Übrigens: Auch wer noch keine Demenz-Diagnose hat, kann sich um einen Platz bewerben. Bei Awocura wissen sie um die typischen Anzeichen der Krankheit und dass es oft acht Monate braucht, bis die Patienten endlich einen Termin beim Neurologen bekommen.
>> Monatliche Kosten werden für jeden Mieter errechnet
- Interessenten können sich bei Beatrice Kallisch (Telefon 0203 3095618) oder Michaela Müntjes (Telefon 0203 39200678) melden.
- Voraussetzung für den Einzug in eine der WGs ist der Pflegegrad 2. „Wenn man den noch nicht hat, helfen wir gerne beim Antrag“, verspricht Kallisch.

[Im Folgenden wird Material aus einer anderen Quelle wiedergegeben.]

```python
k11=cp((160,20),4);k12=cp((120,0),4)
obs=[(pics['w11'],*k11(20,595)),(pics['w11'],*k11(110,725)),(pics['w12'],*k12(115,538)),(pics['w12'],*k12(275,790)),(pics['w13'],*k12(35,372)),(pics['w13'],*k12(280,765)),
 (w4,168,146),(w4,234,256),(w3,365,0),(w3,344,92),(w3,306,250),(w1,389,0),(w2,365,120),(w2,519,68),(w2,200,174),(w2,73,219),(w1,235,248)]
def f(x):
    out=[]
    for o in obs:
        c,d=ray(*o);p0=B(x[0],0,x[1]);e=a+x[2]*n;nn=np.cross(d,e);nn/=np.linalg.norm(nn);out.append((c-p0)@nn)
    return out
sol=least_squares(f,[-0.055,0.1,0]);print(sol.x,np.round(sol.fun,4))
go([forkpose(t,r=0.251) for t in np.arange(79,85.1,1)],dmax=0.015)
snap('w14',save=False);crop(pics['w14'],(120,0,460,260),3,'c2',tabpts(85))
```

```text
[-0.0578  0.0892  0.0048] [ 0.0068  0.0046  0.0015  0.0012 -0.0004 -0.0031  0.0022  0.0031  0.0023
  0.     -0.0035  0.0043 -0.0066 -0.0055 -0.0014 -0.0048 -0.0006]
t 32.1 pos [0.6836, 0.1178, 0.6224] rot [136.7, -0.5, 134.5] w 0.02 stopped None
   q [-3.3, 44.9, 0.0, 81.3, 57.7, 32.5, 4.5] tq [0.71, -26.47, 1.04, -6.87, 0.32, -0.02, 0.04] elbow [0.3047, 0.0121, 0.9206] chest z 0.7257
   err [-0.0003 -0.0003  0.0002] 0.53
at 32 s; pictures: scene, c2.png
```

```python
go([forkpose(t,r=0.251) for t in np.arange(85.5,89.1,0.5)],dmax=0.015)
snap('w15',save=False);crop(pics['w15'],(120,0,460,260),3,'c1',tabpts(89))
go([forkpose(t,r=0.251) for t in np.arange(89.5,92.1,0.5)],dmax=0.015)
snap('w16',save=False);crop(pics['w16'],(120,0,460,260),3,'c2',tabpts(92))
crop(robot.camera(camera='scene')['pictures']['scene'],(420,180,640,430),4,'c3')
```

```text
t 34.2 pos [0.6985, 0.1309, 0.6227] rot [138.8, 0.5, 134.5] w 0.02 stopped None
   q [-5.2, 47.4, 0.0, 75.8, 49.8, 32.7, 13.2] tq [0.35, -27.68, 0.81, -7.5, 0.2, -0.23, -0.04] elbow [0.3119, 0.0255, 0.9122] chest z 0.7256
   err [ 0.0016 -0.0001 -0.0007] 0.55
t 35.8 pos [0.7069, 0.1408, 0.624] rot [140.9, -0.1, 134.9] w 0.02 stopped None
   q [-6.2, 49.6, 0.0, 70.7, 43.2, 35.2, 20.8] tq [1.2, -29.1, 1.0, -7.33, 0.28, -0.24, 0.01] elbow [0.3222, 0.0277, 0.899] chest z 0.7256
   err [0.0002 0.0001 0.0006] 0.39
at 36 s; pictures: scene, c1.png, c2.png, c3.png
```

- Die Kosten setzen sich aus Miete und Betriebsnebenkosten, Haushaltsgeld für Lebensmittel und kleine Anschaffungen sowie Pflege- und Betreuungskosten zusammen. Sie können individuell sehr unterschiedlich sein, werden daher für jeden Mieter errechnet.
- Neben den WGs wird es in dem Neubau noch 19 Seniorenwohnungen, eine U3-Betreuung für neun Kinder und die Büroräume des Pflegedienstes Nord geben.